VersionRAG: Version-Aware Retrieval-Augmented Generation for Evolving Documents
Daniel Huwiler, Kurt Stockinger, Jonathan Fürst
TL;DR
VersionRAG introduces a novel version-aware retrieval framework that explicitly models document evolution through a hierarchical graph to address two core challenges in evolving documents: version conflation and implicit changes. By routing queries via intent-aware retrieval paths and indexing changes as explicit or inferred graph elements, VersionRAG achieves 90% accuracy on a new VersionQA benchmark and substantially reduces indexing tokens by 97% compared with GraphRAG. The approach combines a five-level version-aware graph with a hybrid retrieval strategy and generation grounded in version-specific context, delivering strong performance across content, version listing, and change retrieval tasks.
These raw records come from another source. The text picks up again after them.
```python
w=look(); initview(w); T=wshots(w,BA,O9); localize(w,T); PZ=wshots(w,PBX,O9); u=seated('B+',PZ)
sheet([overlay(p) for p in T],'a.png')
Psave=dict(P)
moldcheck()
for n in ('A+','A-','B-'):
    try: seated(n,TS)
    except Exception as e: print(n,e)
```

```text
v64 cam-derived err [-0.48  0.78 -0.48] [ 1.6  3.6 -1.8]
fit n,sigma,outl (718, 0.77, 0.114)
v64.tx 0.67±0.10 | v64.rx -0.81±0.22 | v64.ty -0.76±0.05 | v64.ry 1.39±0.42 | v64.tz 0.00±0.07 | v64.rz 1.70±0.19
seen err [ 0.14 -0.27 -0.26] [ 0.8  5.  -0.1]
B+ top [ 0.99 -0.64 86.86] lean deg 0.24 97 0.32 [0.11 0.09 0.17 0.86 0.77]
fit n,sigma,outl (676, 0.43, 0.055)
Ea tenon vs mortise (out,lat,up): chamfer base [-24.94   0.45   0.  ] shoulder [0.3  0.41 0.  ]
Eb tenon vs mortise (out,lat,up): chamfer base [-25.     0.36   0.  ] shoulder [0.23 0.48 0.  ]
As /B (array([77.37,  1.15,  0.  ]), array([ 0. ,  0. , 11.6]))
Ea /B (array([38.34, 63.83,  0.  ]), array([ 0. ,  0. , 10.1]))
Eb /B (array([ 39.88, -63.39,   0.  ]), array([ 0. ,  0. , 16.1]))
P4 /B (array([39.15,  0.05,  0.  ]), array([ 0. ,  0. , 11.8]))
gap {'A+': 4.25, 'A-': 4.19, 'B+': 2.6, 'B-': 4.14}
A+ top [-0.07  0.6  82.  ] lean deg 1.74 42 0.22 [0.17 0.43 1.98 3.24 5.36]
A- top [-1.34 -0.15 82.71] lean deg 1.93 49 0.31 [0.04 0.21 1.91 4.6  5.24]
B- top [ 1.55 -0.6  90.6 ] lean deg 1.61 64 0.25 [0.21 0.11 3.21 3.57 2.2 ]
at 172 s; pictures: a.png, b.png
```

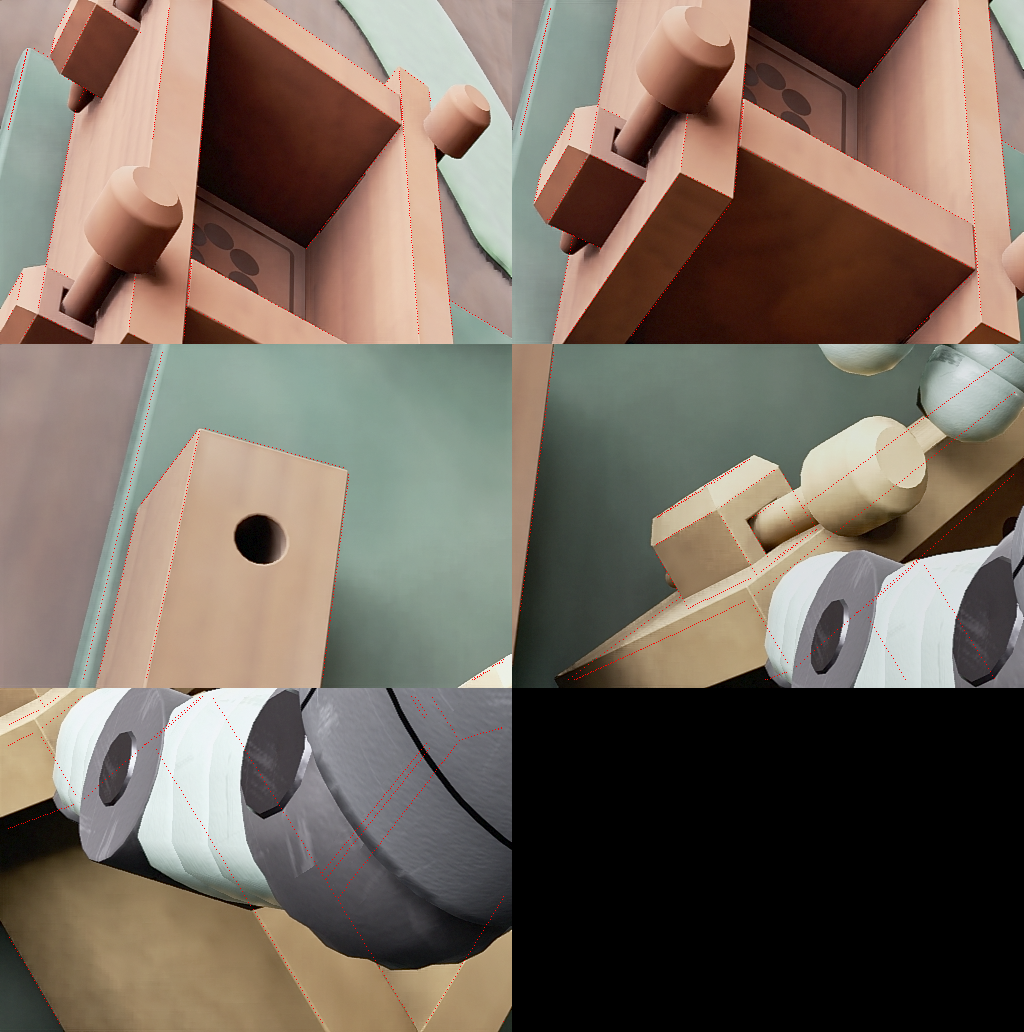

The work demonstrates practical deployment benefits, including improved efficiency, incremental updates, and broader applicability to domains with tracked document revisions, while also outlining limitations and directions for future research.
Abstract
Retrieval-Augmented Generation (RAG) systems fail when documents evolve through versioning-a ubiquitous characteristic of technical documentation. Existing approaches achieve only 58-64% accuracy on version-sensitive questions, retrieving semantically similar content without temporal validity checks. We present VersionRAG, a version-aware RAG framework that explicitly models document evolution through a hierarchical graph structure capturing version sequences, content boundaries, and changes between document states. During retrieval, VersionRAG routes queries through specialized paths based on intent classification, enabling precise version-aware filtering and change tracking. On our VersionQA benchmark-100 manually curated questions across 34 versioned technical documents-VersionRAG achieves 90% accuracy, outperforming naive RAG (58%) and GraphRAG (64%). VersionRAG reaches 60% accuracy on implicit change detection where baselines fail (0-10%), demonstrating its ability to track undocumented modifications. Additionally, VersionRAG requires 97% fewer tokens during indexing than GraphRAG, making it practical for large-scale deployment. Our work establishes versioned document QA as a distinct task and provides both a solution and benchmark for future research.